Last weekend, The Age reported on a Victorian government plan, quietly unveiled three months ago, that would revolutionise the collection of the private medical data of every Victorian who has ever used public hospitals or health services.
Known as clinical information sharing (CIS), the plan allows the Department of Health and Human Services (DHHS) to gather and collate every patient’s medical records. The records will be stored on a government database and made available to clinicians as required. The database will include information such as clinical details, demographics, attendance information, medications, allergies and adverse reactions, discharge summaries and test results.
According to the proposal, CIS will be expanded over time to include information about treatment pathways, family and social history, and lifestyle factors. The department has also flagged extending the initiative to include patient details not only from public sources but also private hospitals, general practitioners, mental health systems and ambulance services.
The need for better sharing of medical data was highlighted in an independent report commissioned by the government in 2015. It followed several potentially preventable baby deaths at the Bacchus Marsh Hospital.
While this all sounds highly meritorious, there is one problem: unlike the federal government’s controversial My Health Record, it is not possible for anyone to opt out. About 10% of people have opted out of My Health Record, which is not unexpected.
Victorians will have no such option. True, they will have access to the data through an electronic portal, but they won’t be able to change anything or delete information.
This creates a dilemma for the government: even with the best motives, when it comes to anything to do with human services, compulsion is always a sticking point. One abandons the requirement of consent at one’s peril.
Let’s examine each side of the argument.
On the one hand, assembling all medical information of all eligible people from a broad range of sources into one database provides public hospitals and health services with an immediate and complete picture of any patient’s history. Health professionals will have quick access to medical images and laboratory results.
Indeed, it is sometimes impractical to obtain the consent of a person in emergency situations when treatment is required to prevent death, serious damage to health, or significant pain or distress. This is especially so when patients are not conscious and are not on record as having given any prior consent.
CIS is also designed to facilitate access to the information in a patient’s My Health Record, including information from other states and territories.
On the other hand, there are concerns.
While sensitive to the need for privacy safeguard mechanisms, the Victorian Healthcare Association strongly recommends there be a two-year pilot scheme before the plan is rolled out. This will help ease concerns the data will simply duplicate a lot of what is contained in the My Health Record system.
Others have been more scathing of the CIS proposal. In a blog on the Australian Health Information Technology site, a medical practitioner comments:
The idea of aggregating locally held clinical data from the private and public sector with the variably complete and timely data held in the #myHR is surely both overly complex and a uniquely difficult data management task – even if the private sector data was accessible.

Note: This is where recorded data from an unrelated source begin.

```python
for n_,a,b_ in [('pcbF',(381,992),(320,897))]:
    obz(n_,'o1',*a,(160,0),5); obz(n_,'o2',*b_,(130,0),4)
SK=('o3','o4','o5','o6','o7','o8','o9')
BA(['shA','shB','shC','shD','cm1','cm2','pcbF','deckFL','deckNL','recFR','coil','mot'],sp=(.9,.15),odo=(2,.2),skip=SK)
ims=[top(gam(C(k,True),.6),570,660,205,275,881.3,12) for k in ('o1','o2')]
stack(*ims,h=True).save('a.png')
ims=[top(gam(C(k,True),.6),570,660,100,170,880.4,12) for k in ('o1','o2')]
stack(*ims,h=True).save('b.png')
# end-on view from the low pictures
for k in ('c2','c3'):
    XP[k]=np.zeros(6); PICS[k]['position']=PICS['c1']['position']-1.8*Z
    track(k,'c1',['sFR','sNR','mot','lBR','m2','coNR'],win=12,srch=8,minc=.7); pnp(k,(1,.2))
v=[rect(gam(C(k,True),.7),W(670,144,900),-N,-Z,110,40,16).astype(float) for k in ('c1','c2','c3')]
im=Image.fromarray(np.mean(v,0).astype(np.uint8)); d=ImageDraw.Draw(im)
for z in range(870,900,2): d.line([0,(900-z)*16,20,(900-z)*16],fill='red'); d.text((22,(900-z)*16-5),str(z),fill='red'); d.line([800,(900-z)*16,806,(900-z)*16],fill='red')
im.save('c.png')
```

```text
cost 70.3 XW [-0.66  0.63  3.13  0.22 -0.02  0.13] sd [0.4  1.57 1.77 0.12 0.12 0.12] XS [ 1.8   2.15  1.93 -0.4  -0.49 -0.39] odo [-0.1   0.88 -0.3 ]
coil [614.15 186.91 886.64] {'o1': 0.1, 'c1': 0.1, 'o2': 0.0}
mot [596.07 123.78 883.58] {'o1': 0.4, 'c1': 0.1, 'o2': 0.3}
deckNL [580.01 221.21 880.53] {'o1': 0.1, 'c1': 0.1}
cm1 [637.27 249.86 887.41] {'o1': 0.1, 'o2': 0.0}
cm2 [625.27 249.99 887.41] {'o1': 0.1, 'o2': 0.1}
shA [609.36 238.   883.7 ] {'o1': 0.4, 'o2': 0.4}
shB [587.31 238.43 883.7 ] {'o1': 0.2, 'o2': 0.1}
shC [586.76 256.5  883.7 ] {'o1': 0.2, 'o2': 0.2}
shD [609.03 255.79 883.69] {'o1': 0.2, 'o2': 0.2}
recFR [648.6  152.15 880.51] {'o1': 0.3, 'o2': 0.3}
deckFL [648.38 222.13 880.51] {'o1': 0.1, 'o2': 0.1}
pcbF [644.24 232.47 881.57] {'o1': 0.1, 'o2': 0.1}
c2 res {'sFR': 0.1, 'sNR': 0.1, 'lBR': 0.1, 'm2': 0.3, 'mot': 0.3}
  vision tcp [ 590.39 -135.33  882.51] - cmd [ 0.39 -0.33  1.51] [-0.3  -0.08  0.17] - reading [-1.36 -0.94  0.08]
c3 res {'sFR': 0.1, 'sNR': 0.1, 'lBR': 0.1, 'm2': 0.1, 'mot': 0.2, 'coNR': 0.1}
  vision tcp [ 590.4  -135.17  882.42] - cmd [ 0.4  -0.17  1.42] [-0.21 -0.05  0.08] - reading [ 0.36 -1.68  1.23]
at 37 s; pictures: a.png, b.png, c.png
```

Of course, privacy, consent and data sensitivity issues seem not to even warrant a real mention and the claimed benefits are all pretty nebulous and unproven.
So where do we go from here?
The starting point is that governments must ensure no policy sacrifices our right to keep private what we would prefer to be private in the pursuit of a goal that can be attained by less intrusive methods. This has been the successful mantra of the drive to contain the COVID-19 pandemic.
Certainly, legislative protections are in place in Victoria for health information when it is handled by public and private sector organisations. There are general data privacy rights under the Privacy and Data Protection Act 2014, but this act does not apply to health records. The protections for these data are contained in the Health Records Act 2001, which is overseen by the Health Complaints Commissioner. It is a good system, but data protection is never completely foolproof.
Data leakage is the biggest risk to public confidence. The concern is that there are always risks associated with giving a broad range of service providers ready accessibility to highly sensitive personal records, which in turn might be used to discriminate, or even worse.
This information might include historical data concerning sexually transmitted diseases, pregnancy terminations, mental ill-health episodes, DNA tests and matters to do with family violence and child protection. This material can be highly embarrassing to some people. In the wrong hands (journalists, insurance companies, private investigators, personal opponents), it could be politically and personally damaging.
The CIS is a three-year initiative. The project is in phase one, and the DHHS is seeking feedback. The public will need assurances that CIS will be able to balance appropriately the public interest in the legitimate and essential use of that information with the public interest in protecting the privacy of health information.
If parliament is to amend the Health Records Act and abandon the requirement of consent, it will need to be rock solid behind data security assurances, and emphatic in its list of uses to which the data can be put. The Victorian government cannot afford to get this wrong.